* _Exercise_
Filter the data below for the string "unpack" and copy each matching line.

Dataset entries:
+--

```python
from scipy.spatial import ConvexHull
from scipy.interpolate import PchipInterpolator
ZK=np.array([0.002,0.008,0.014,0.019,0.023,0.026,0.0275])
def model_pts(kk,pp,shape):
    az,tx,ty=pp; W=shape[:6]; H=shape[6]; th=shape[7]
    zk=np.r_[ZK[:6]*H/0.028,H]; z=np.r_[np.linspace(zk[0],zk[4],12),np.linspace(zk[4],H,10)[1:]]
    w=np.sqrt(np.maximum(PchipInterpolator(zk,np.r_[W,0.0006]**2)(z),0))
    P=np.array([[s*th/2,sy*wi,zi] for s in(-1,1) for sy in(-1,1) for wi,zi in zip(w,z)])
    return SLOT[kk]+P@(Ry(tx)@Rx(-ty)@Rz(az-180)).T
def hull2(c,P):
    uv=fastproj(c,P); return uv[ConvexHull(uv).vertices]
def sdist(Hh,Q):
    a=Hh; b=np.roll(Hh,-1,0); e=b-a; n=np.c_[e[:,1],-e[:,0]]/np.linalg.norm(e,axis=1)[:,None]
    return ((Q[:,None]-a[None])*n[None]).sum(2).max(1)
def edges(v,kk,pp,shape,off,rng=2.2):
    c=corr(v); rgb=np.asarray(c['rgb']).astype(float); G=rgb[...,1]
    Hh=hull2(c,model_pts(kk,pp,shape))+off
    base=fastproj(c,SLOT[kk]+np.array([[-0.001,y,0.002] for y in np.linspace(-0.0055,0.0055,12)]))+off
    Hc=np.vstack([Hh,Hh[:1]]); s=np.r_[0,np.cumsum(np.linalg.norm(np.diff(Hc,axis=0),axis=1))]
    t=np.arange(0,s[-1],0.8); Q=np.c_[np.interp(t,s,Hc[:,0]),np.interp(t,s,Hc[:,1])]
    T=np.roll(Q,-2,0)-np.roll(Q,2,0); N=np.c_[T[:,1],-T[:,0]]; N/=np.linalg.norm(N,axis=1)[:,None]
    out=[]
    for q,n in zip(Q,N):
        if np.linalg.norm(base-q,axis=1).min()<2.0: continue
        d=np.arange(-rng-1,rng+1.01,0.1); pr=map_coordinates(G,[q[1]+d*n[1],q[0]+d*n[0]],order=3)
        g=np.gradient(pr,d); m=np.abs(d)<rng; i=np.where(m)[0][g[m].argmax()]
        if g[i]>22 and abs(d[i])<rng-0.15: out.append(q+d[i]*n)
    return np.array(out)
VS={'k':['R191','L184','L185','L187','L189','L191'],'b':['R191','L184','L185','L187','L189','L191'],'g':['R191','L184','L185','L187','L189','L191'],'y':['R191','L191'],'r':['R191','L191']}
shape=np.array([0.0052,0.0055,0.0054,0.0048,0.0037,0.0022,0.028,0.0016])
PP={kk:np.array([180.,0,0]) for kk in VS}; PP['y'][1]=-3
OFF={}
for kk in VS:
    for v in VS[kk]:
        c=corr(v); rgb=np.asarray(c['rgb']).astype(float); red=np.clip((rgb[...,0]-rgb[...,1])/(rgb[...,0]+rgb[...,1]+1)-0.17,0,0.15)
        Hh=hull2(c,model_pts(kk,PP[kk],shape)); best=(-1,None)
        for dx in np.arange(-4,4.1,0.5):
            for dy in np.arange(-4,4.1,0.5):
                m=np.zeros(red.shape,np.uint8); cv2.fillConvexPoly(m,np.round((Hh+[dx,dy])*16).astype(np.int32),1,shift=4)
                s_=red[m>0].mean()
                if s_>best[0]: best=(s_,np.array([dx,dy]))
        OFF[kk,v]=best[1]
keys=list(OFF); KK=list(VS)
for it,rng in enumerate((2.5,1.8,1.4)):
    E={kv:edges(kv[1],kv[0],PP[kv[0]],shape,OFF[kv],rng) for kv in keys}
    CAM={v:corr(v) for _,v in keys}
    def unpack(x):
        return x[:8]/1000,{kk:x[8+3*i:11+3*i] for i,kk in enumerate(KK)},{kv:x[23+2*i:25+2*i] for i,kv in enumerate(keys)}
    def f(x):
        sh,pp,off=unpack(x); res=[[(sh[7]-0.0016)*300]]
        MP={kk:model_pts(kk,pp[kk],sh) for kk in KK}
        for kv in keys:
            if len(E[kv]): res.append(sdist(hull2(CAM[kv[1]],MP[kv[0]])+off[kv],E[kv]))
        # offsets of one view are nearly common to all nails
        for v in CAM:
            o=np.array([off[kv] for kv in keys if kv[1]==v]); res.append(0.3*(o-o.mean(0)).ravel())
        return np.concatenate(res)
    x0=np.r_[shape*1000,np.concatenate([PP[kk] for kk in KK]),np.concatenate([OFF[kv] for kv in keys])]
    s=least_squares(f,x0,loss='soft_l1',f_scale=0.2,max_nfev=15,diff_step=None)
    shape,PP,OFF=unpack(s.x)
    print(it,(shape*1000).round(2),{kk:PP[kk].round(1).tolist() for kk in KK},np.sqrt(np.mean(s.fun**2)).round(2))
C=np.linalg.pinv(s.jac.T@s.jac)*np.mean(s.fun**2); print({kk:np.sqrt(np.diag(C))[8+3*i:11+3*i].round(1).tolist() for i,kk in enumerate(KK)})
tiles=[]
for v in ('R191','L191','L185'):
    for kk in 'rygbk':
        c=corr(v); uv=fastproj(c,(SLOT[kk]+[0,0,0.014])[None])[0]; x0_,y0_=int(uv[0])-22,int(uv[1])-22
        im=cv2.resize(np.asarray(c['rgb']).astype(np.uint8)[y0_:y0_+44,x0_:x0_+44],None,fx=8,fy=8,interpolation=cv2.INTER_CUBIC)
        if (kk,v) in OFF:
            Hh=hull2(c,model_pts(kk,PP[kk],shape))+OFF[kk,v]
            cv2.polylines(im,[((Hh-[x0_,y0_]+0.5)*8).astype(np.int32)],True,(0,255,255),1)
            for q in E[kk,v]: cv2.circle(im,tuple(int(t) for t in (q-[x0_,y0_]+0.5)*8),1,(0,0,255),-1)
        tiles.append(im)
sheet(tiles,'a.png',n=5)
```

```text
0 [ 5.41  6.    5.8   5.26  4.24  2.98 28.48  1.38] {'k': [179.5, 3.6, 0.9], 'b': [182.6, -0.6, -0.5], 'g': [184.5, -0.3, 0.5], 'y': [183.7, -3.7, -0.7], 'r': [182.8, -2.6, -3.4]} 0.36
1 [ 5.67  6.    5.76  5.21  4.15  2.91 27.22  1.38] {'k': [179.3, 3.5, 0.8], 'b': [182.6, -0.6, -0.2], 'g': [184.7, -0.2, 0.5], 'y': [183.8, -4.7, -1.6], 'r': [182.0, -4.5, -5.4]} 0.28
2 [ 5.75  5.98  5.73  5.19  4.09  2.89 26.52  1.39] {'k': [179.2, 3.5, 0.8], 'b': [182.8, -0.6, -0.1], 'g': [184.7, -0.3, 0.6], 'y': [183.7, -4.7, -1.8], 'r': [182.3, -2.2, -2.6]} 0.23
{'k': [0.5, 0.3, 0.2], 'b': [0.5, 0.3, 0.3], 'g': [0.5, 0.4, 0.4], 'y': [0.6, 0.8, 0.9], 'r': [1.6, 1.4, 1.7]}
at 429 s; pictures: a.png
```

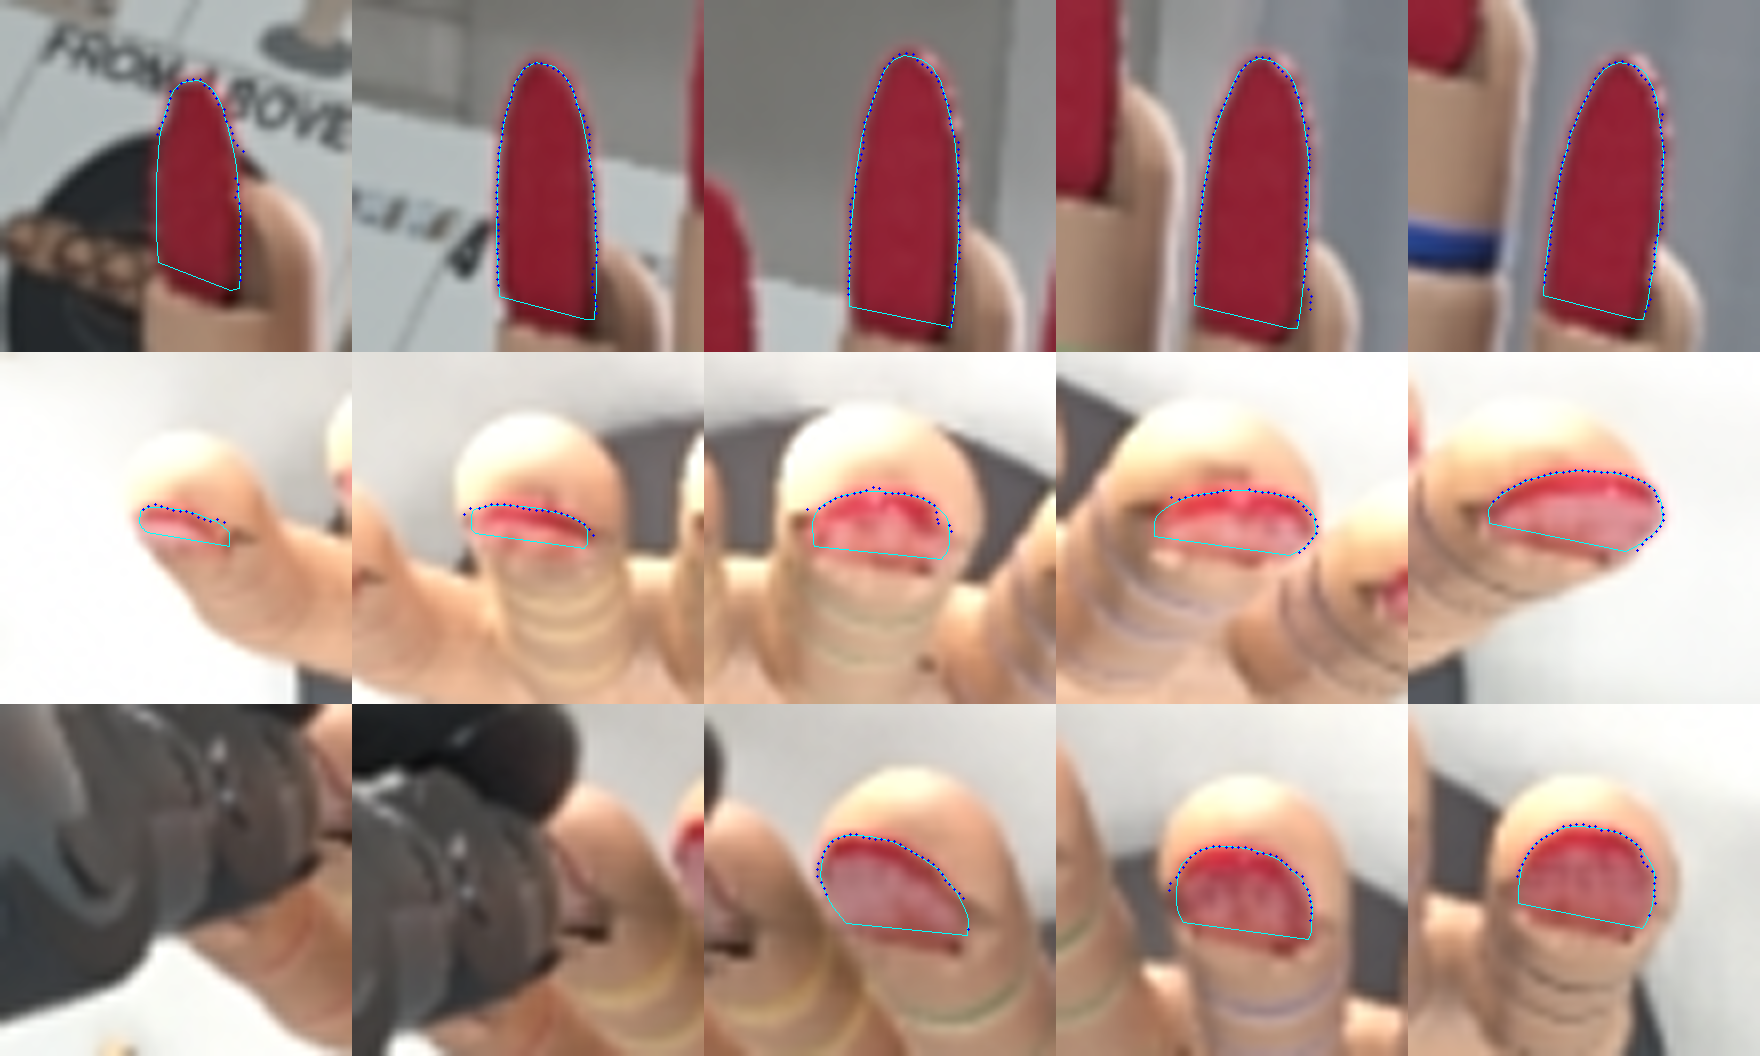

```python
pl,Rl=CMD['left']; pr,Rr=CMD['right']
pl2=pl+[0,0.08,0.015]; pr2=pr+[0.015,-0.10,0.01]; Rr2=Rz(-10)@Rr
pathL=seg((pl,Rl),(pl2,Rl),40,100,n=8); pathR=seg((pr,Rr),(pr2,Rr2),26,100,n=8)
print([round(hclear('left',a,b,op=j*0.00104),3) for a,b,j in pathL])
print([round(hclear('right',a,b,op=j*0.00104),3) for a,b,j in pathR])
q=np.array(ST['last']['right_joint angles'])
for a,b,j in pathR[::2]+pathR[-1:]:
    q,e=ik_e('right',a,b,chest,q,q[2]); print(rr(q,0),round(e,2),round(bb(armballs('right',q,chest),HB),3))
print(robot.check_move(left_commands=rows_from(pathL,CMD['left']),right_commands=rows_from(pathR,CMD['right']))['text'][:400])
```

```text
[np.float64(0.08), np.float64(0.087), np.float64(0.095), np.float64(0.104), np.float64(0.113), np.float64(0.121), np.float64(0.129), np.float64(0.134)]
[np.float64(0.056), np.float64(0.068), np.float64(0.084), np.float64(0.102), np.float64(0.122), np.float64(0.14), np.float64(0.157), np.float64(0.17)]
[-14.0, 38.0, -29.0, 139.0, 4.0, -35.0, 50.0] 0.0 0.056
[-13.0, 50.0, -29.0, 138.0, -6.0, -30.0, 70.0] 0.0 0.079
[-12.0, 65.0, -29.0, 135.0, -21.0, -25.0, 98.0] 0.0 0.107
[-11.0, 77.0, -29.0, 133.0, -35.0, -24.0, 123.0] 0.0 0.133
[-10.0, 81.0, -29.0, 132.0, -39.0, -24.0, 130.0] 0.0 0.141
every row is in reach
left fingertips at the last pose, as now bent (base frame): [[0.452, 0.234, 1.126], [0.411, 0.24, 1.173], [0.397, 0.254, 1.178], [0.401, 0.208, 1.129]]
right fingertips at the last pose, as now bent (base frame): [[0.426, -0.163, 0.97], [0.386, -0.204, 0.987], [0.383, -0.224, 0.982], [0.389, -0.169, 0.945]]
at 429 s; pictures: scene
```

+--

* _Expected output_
    def unpack(x):
        sh,pp,off=unpack(x); res=[[(sh[7]-0.0016)*300]]
    shape,PP,OFF=unpack(s.x)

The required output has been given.